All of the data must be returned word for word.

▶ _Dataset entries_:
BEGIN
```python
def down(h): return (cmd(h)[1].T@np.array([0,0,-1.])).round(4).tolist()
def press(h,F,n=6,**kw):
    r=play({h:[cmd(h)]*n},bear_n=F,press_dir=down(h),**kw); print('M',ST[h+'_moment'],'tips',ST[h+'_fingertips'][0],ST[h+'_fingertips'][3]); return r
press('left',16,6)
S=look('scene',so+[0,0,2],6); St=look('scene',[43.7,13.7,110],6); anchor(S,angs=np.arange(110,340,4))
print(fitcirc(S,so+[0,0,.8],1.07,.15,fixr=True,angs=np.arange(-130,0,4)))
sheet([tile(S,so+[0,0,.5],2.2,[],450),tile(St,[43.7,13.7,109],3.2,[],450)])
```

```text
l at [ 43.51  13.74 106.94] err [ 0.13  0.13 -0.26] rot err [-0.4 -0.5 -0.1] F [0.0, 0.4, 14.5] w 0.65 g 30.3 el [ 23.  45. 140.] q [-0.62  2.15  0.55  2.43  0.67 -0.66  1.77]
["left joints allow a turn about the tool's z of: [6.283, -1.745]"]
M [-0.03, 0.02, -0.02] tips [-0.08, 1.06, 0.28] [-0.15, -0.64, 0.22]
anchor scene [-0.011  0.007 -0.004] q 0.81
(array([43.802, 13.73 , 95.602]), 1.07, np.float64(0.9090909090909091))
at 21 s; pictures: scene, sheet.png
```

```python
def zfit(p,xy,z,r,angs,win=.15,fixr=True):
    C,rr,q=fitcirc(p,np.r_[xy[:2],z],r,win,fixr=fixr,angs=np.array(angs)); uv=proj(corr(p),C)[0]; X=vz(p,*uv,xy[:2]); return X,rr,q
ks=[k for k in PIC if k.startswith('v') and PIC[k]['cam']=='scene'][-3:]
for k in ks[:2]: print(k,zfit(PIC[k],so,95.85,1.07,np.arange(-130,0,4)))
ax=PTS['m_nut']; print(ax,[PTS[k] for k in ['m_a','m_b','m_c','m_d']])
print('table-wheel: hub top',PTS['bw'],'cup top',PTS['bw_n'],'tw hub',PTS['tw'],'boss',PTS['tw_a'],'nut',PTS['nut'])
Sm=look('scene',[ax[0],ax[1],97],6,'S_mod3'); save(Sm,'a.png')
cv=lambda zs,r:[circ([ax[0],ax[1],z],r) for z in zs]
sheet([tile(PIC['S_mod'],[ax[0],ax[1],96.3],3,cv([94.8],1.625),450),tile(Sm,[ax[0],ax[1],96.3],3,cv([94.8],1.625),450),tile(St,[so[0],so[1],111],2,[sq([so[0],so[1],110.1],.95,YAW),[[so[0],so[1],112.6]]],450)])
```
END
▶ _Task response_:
```python
def down(h): return (cmd(h)[1].T@np.array([0,0,-1.])).round(4).tolist()
def press(h,F,n=6,**kw):
    r=play({h:[cmd(h)]*n},bear_n=F,press_dir=down(h),**kw); print('M',ST[h+'_moment'],'tips',ST[h+'_fingertips'][0],ST[h+'_fingertips'][3]); return r
press('left',16,6)
S=look('scene',so+[0,0,2],6); St=look('scene',[43.7,13.7,110],6); anchor(S,angs=np.arange(110,340,4))
print(fitcirc(S,so+[0,0,.8],1.07,.15,fixr=True,angs=np.arange(-130,0,4)))
sheet([tile(S,so+[0,0,.5],2.2,[],450),tile(St,[43.7,13.7,109],3.2,[],450)])
```

```text
l at [ 43.51  13.74 106.94] err [ 0.13  0.13 -0.26] rot err [-0.4 -0.5 -0.1] F [0.0, 0.4, 14.5] w 0.65 g 30.3 el [ 23.  45. 140.] q [-0.62  2.15  0.55  2.43  0.67 -0.66  1.77]
["left joints allow a turn about the tool's z of: [6.283, -1.745]"]
M [-0.03, 0.02, -0.02] tips [-0.08, 1.06, 0.28] [-0.15, -0.64, 0.22]
anchor scene [-0.011  0.007 -0.004] q 0.81
(array([43.802, 13.73 , 95.602]), 1.07, np.float64(0.9090909090909091))
at 21 s; pictures: scene, sheet.png
```

```python
def zfit(p,xy,z,r,angs,win=.15,fixr=True):
    C,rr,q=fitcirc(p,np.r_[xy[:2],z],r,win,fixr=fixr,angs=np.array(angs)); uv=proj(corr(p),C)[0]; X=vz(p,*uv,xy[:2]); return X,rr,q
ks=[k for k in PIC if k.startswith('v') and PIC[k]['cam']=='scene'][-3:]
for k in ks[:2]: print(k,zfit(PIC[k],so,95.85,1.07,np.arange(-130,0,4)))
ax=PTS['m_nut']; print(ax,[PTS[k] for k in ['m_a','m_b','m_c','m_d']])
print('table-wheel: hub top',PTS['bw'],'cup top',PTS['bw_n'],'tw hub',PTS['tw'],'boss',PTS['tw_a'],'nut',PTS['nut'])
Sm=look('scene',[ax[0],ax[1],97],6,'S_mod3'); save(Sm,'a.png')
cv=lambda zs,r:[circ([ax[0],ax[1],z],r) for z in zs]
sheet([tile(PIC['S_mod'],[ax[0],ax[1],96.3],3,cv([94.8],1.625),450),tile(Sm,[ax[0],ax[1],96.3],3,cv([94.8],1.625),450),tile(St,[so[0],so[1],111],2,[sq([so[0],so[1],110.1],.95,YAW),[[so[0],so[1],112.6]]],450)])
```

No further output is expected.